When President Richard Nixon made his drastic decision to remove the dollar from its peg to gold, it prompted all other countries to de-peg their currencies from the dollar, thereby ending the Bretton Woods managed exchange rate system that had been in place since 1944. By extension, it kickstarted the era of fiat currencies that we still live in.

The world that emerged out of that move – one in which the supply of currencies was now at the discretion of monetary officials – set the tone for the current challenges of the global financial system and the powerful role that central banks now play.
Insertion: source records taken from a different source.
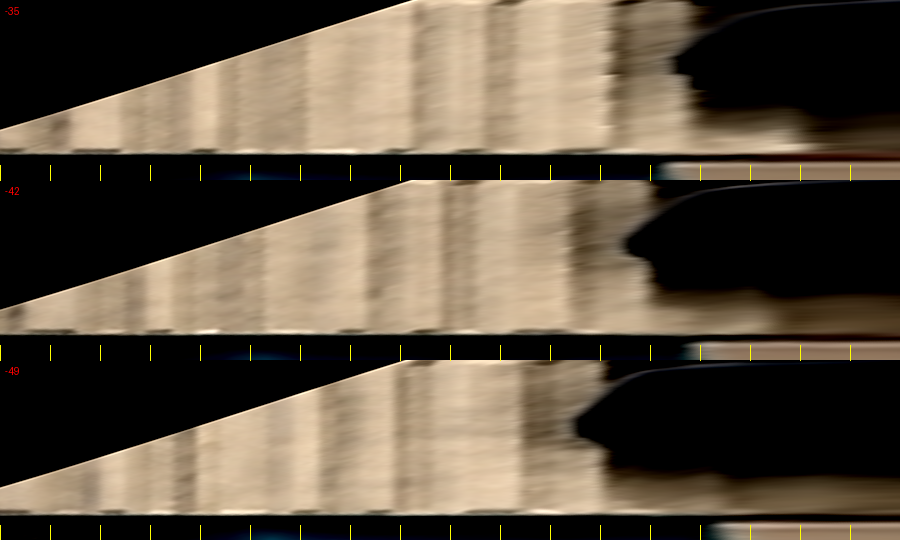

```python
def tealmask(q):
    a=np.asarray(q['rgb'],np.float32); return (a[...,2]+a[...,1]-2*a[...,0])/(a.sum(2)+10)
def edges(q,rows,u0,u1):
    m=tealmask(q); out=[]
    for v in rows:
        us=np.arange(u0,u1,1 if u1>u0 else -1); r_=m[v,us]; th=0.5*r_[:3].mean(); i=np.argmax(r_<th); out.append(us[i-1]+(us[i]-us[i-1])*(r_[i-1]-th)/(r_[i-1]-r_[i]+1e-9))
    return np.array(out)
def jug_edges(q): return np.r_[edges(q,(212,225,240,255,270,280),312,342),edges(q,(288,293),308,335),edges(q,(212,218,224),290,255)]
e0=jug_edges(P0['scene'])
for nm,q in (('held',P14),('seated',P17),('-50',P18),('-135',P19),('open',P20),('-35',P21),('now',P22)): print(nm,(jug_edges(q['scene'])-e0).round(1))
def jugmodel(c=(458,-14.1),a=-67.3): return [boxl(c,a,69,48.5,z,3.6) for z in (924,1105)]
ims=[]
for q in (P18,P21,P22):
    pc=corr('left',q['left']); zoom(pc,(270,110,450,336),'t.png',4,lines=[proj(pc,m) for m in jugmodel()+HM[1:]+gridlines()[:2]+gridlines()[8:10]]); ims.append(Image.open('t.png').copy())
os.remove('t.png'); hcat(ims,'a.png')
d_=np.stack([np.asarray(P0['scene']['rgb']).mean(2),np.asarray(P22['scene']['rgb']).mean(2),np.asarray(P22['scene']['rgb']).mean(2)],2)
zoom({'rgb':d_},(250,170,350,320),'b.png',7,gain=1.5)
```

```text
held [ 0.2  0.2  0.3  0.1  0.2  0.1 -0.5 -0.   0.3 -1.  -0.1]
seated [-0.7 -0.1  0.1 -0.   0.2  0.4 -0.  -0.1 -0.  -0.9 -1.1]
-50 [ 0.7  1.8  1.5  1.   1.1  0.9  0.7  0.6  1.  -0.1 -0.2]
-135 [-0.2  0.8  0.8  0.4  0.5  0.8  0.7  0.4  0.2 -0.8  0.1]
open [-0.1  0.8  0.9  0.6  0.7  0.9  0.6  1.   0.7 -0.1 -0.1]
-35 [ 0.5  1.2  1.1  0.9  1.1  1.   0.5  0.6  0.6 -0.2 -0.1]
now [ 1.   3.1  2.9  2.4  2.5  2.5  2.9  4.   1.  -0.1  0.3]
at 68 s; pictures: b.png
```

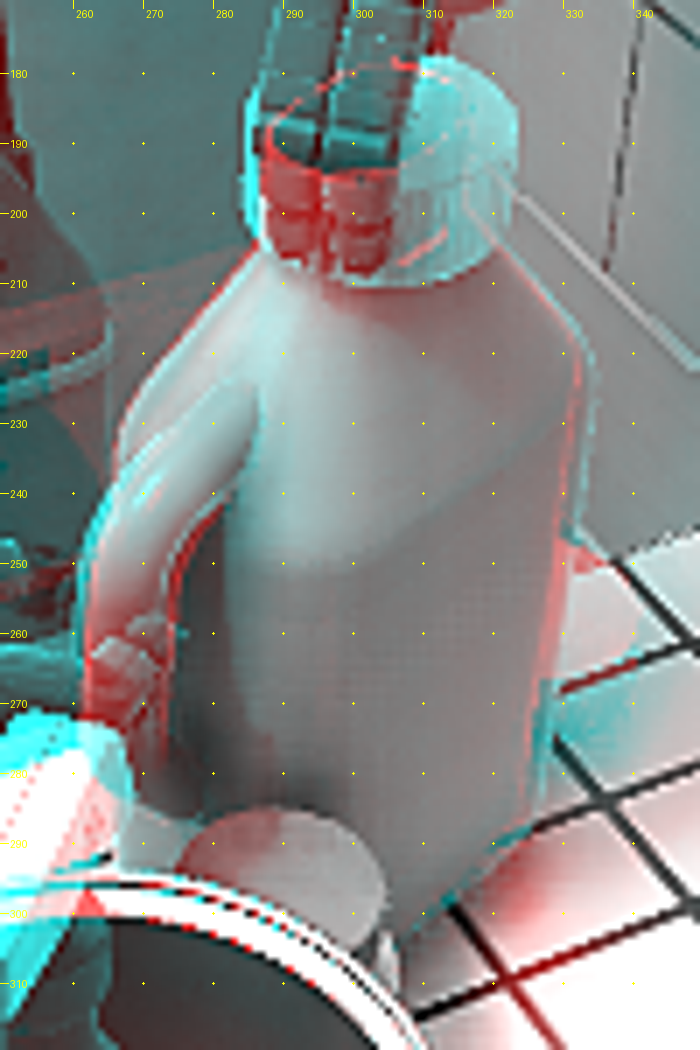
This monetary history also provides vital context for the efforts by bitcoin and cryptocurrency advocates to build an alternative to that system.

Prasad recognized the disruption that digital currency technology seems poised to bring to the world of money and sees a competition for supremacy emerging. However, he was lukewarm about the utility of bitcoin in that future, in part because he believes the element that most bitcoiners are drawn to – its fixed supply – is more of a bug than a feature. The real risk in the global economy, he says, is a fall in prices, not inflation. To stave off the threat of a self-destructive deflationary spiral, he said, monetary issuers need discretionary power to increase money supply

That set up a healthy debate with Levine, who argued for the superiority of the Bitcoin protocol’s predictable supply function to generate public “trust” over the discretion of central bankers and who claimed that inflation has been severely understated ever since the Nixon Shock.